I drove back to Wenatchee, turned in the car and took a plane to Seattle. From there I headed north, on successively smaller planes, ultimately commandeering a four-seater Piper Cherokee that dropped me in Ross River, a few hundred miles south of the Arctic Circle in th
e Yukon. This was the vicinity of Paul’s old camp, up in the Selwyn Range to the east, and here I heard mention of him, a whisper really, not much more. But a whisper was all I needed. The next day I was on my way.
It was August, and this was north. The days stretched on forever. I wandered in twilight, caught glimpses of moose and bear, fox on the run, geese in migration. I saw mountains decked in snow and a sky that shimmered with magnetism and light. But no Paul. His camp was empty and by the looks of it had been for years. The skillet that had cost old man Carnegie a year’s output of steel was warped and covered with debris. The pen where Babe had slept was down, the field now overgrown with trees. I pitched my camp beside the creek he used to dam for the men and cooked myself meals of desiccated sausage and freeze-dried eggs, all the while dreaming of hotcakes swimming in maple syrup. I took day hikes, resigning myself to the fact that this past, like my marriage, was over.

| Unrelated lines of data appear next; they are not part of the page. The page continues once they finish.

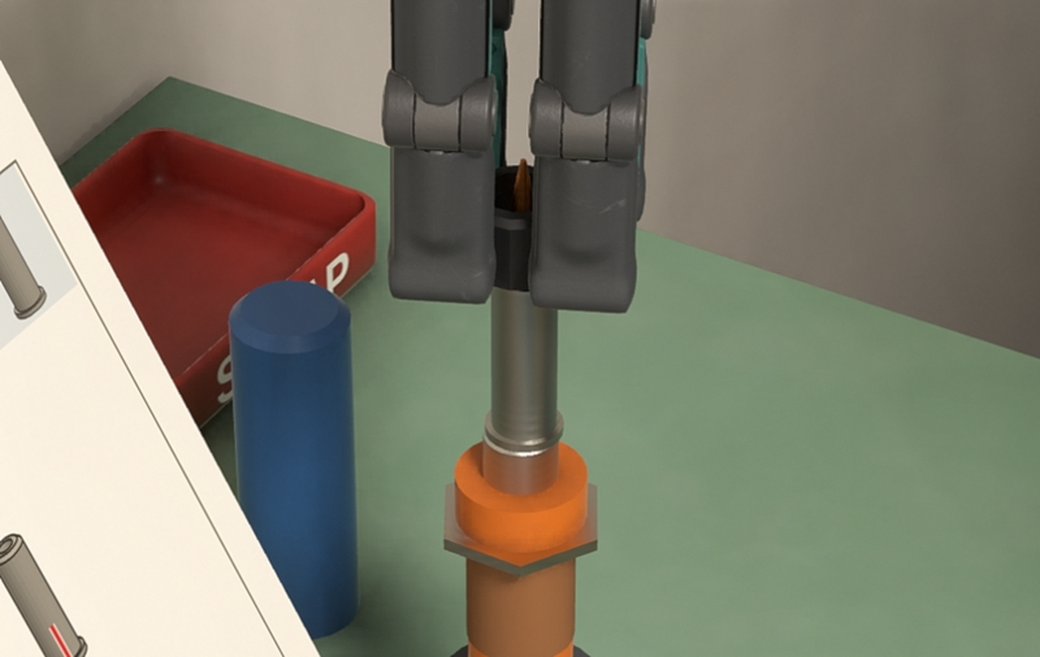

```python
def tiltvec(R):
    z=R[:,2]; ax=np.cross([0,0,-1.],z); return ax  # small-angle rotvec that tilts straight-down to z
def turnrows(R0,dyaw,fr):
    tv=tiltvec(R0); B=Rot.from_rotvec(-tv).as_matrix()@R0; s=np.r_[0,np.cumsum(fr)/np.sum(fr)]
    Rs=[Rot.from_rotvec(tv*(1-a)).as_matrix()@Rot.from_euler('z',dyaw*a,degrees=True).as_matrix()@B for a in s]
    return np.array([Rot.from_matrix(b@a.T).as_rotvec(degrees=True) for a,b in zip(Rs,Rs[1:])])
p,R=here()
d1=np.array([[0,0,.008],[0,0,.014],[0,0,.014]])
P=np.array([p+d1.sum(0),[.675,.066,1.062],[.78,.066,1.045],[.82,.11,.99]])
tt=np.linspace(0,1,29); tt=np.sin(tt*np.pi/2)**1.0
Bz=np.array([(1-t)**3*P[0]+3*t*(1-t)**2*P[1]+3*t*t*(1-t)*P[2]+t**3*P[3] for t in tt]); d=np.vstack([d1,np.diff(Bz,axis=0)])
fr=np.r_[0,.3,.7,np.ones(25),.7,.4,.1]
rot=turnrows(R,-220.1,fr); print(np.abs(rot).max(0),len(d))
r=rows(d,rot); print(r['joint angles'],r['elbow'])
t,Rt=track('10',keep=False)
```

Then one day in a snowfield I saw footprints. Boot shaped, waist-deep, as long and wide as a wagon. That evening I found him.
He was sitting by a lake in a talus-sloped basin above tree line, absently tossing stones the size of tires into the water. The evening chill that had me in parka and mittens didn’t seem to be affecting him. He was wearing what he always wore, though not in the way he always wore it. He was unkempt, his shirttails out, his boots untied. One of the legs of his pants was torn, and his beard, which I remembered as being neatly trimmed, was scraggly and matted.
The trail passed through scree, and the sound of shifting rock announced my arrival while I was still high above the lake. He looked up and frowned, as though unhappy at being disturbed. When he recognized who it was, the frown turned to a kind of puzzlement. He could have helped me down, but instead, he waited while I descended on my own.
It was a thrill to see him again. He said the same about me. But after the first flush of excitement our conversation lapsed. He seemed listless and preoccupied. I mentioned I’d been by the old camp.